Amor, amar

 

 

Giraba la vista y asentía interiormente con satisfacción y orgullo ante lo que contemplaba. No era desde luego un despacho lujoso. Un director de sucursal bancaria tiene sus limitaciones, pero no obstante él había conseguido darle ese matiz de grandeza y poderío que destacaban su importancia. La mesa funcional, impoluta ─cuan lejanos los días de las labradas maderas y amplios butacones de terciopelo─ todo colocado en su sitio milimétricamente. Las paredes de un ocre suave, con un vigoroso cuadro de un artista contemporáneo, del cual no sabía decir el nombre si no se acercaba y lo leía, que resaltaba con sus vibrantes colores. A un lado, la persiana, siempre cerrada, ocultándole de miradas incómodas y permitiendo la visión oculta de vigilancia hacia sus subalternos. La norma estaba clara, ellos no podían ver al jefe, pero siempre ignoraban si éste les estaba viendo a ellos. Sabía con certeza que sus empleados le odiaban. No tenía mayor importancia. No caía en el juego, no los odiaba. Simplemente, los despreciaba.

Había dado orden terminante de no ser molestado en la siguiente hora. Confiaba en su autoridad y si no era así, en el miedo que generaba, para poder estar tranquilo durante ese intervalo. Acercó el portátil y se preparó para regodearse con su correo personal.

Desde hacía meses mantenía una oculta relación cibernética que le proporcionaba solaz en su ratos libres, satisfacción y hasta un atisbo de felicidad. Ella era una mujer respetable, desde luego, la había conocido casualmente recorriendo los vericuetos de la red, y de inmediato habían congeniado. Culta, de edad apetecible, entre treinta y cinco y cuarenta, divorciada, sola, afectuosa, la interlocutora perfecta para encajar con lo que el consideraba su elevada sensibilidad. A lo largo de ese período, los mensajes, primero espaciados y luego casi diarios, habían evolucionado del desapego y desconfianza inicial a una camaradería que poco a poco se había transformado en una ardorosa pasión.

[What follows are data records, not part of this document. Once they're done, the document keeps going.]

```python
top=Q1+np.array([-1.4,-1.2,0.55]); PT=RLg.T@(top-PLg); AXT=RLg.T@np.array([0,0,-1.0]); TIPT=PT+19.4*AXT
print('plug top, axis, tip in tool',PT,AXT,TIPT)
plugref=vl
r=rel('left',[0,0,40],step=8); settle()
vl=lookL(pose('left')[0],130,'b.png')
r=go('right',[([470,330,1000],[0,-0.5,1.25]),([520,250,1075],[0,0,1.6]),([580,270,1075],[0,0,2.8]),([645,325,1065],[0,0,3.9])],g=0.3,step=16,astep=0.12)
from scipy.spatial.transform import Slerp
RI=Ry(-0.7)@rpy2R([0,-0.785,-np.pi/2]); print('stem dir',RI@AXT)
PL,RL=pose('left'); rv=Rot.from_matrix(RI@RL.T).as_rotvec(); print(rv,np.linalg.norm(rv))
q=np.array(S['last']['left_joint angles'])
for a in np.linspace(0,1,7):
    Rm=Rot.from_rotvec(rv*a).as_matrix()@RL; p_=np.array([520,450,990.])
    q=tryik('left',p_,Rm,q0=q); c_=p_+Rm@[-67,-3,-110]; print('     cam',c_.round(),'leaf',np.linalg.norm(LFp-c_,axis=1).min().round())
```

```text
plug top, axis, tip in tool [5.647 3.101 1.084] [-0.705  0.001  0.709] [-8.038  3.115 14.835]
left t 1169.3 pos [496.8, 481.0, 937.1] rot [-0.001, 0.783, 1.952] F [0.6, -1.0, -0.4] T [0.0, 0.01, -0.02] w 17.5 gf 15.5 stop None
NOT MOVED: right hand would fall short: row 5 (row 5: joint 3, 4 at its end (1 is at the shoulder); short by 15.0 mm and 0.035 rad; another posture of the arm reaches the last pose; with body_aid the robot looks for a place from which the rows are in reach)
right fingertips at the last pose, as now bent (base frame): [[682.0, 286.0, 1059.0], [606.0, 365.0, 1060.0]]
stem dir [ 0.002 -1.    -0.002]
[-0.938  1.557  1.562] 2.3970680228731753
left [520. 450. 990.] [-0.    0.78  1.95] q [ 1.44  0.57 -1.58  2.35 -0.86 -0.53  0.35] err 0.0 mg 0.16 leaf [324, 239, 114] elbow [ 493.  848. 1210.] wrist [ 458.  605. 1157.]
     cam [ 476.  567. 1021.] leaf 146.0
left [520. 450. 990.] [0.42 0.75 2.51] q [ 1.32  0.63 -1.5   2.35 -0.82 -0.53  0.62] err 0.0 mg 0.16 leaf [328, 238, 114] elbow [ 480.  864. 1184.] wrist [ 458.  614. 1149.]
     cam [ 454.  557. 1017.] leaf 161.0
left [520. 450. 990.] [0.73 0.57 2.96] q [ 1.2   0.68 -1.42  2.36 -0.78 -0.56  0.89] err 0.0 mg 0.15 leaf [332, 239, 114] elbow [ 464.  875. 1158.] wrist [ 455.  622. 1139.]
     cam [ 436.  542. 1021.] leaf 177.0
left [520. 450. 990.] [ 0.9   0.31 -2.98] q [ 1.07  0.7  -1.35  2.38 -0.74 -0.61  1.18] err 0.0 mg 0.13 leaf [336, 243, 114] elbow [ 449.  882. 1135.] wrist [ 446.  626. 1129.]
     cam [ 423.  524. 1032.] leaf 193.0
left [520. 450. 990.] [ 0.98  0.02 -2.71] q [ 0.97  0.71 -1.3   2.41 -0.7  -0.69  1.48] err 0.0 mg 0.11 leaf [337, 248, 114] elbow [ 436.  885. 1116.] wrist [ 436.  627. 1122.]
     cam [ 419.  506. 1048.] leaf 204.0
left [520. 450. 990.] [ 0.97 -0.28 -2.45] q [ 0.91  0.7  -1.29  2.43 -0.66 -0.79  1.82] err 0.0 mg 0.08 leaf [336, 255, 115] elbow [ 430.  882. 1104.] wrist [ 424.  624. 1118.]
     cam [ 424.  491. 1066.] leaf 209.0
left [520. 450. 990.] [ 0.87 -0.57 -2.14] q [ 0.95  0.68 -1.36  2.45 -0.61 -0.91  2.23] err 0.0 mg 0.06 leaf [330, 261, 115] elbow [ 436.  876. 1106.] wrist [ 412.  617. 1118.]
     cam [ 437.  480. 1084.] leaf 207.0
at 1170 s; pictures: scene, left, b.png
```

Sus mensajes eran directos, procaces, cercanos a la vulgaridad, pero físicos y febriles, hasta el punto que hubieran escandalizado y humedecido a una superiora clarisa.

Los de ella, con un lenguaje más sutil y tierno, pero igualmente sensuales o mejor, sexuales, hubieran sido firmados sin rebozo por cualquier regente de las carmelitas.

También intercambiaban opiniones generales, inquietudes, intereses comunes, aspectos de la vida cotidiana en la que coincidían en sus apreciaciones.

Abrió con una pequeña llave el cajón inferior de la derecha de su escritorio. Allí estaban en orden cronológico los libros que habían leído en común.: 'La lluvia evanescente' de Karol Woino, 'Amor en Madrás' de Inés Borjaí, y el último, el que todavía estaba leyendo y sobre el que versaría el comentario actual, 'Entre las sábanas de Santiago' de Josephine Racing. Los leían al unísono e intercambiaban sus detalladas opiniones sobre ellos, lo que le daba aspecto ─o por lo menos así opinaba él─ intelectual a sus relaciones.

Ahora estaba dilucidando un dilema. Un peliagudo dilema. Quería, anhelaba, pasar de esas relaciones epistolares y desde luego, platónicas, a relaciones personales, visuales, sensuales, en resumen, en conocerse cara a cara, y por qué no, en acostarse juntos.

Se quedó pensativo, frente al pequeño ordenador, intentando encontrar la frase exacta con la que expresar con delicadeza, esa propuesta.



Fuera, la rutina diaria del banco se desarrollaba con la tradicional efectividad. En su mesa, Martines, el delegado de inversiones, atendía a una austera anciana que solo sabía que deseaba acrecentar su ya respetable fortuna. Martines, intentaba convencerla de la excelencia de una inversión. Inadvertidamente, al buscar unos folletos, abrió el cajón equivocado, que cerró con presteza. En él, colocados cuidadosamente y en ese orden, estaban 'La lluvia evanescente', 'Amor en Madrás' y 'Entre las sábanas de Santiago'.